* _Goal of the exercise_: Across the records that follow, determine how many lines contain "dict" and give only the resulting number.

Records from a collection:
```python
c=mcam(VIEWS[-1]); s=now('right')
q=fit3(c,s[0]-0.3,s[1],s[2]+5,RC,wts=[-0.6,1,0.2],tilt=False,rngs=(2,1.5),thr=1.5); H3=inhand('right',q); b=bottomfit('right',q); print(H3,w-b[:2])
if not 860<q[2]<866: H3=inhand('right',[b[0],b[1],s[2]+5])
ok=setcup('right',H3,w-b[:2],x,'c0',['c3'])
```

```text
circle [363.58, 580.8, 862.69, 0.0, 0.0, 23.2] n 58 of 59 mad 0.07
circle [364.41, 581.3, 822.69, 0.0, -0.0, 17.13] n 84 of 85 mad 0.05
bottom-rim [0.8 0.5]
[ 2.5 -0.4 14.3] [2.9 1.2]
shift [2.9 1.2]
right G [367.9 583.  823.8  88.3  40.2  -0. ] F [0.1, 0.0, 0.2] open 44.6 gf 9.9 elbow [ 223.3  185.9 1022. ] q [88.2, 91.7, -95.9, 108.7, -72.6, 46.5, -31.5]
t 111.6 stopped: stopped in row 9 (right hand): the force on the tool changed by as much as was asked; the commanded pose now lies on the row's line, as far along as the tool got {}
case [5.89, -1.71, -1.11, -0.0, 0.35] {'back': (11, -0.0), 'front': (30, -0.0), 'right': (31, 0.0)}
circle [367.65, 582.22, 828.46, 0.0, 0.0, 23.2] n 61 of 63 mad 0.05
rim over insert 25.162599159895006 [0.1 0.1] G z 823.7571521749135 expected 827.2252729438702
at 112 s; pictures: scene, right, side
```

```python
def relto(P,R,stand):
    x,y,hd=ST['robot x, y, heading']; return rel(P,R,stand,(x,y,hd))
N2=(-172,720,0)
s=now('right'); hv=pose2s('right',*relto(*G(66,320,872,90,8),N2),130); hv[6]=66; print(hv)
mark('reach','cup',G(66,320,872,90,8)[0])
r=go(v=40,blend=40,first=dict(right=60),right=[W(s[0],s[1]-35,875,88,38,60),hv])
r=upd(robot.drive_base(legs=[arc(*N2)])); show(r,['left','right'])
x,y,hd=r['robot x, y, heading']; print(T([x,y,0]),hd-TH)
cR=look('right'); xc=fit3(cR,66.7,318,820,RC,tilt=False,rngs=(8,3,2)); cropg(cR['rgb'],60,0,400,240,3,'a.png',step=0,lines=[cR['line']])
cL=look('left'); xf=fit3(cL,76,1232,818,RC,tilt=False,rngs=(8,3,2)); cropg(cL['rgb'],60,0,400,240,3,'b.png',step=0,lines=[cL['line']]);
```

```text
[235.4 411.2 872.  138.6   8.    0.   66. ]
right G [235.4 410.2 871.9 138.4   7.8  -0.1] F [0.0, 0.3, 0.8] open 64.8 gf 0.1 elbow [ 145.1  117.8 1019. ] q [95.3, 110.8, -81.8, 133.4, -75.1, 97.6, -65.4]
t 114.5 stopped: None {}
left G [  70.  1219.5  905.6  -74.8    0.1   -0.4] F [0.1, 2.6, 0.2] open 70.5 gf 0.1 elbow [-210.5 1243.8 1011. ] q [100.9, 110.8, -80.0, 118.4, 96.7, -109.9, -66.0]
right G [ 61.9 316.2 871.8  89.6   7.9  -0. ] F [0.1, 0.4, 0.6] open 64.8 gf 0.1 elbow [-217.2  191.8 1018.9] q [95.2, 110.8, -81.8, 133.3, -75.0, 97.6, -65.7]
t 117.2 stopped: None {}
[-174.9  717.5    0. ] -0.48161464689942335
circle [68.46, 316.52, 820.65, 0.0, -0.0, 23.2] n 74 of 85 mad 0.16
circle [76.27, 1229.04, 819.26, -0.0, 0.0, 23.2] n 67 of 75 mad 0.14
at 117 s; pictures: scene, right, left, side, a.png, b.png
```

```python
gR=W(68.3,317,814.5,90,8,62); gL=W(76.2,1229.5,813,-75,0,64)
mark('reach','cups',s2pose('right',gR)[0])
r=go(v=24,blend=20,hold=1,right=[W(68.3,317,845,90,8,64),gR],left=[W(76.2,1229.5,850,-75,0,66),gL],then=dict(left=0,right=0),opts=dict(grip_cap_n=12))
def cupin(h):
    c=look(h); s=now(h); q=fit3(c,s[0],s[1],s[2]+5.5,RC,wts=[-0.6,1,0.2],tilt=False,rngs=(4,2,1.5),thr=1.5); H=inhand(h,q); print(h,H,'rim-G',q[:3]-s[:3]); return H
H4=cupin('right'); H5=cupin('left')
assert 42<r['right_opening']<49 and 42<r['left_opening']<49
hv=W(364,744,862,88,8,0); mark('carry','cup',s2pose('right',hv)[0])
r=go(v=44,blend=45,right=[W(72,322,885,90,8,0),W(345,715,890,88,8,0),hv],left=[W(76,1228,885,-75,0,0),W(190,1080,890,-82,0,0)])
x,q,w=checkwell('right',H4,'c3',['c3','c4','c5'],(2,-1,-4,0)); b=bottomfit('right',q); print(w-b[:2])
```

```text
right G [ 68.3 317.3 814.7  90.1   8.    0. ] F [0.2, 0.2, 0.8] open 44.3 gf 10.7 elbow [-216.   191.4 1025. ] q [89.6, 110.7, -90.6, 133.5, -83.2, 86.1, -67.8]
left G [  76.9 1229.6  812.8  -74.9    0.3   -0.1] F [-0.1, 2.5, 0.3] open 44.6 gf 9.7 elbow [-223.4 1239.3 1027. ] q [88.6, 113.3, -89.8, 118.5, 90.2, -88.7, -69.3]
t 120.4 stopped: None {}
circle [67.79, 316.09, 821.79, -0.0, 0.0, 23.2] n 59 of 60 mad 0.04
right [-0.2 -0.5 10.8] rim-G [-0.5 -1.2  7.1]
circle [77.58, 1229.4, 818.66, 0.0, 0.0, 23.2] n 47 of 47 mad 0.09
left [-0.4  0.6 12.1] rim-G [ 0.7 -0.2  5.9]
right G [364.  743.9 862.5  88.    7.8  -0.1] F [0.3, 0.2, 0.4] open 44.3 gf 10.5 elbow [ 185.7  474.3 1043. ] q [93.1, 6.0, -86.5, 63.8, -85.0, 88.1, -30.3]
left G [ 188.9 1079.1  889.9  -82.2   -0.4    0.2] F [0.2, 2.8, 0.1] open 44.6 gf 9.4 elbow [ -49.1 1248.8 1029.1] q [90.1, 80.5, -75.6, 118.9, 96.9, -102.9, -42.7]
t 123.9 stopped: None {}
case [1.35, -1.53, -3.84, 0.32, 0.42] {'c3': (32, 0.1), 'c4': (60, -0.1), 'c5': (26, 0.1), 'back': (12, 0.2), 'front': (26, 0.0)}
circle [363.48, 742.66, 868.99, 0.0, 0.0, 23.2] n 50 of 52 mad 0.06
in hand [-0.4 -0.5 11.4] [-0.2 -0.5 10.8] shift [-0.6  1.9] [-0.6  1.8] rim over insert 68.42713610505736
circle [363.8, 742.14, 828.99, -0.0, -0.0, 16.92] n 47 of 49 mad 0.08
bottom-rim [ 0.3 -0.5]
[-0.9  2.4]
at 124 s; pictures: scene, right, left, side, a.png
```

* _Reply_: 2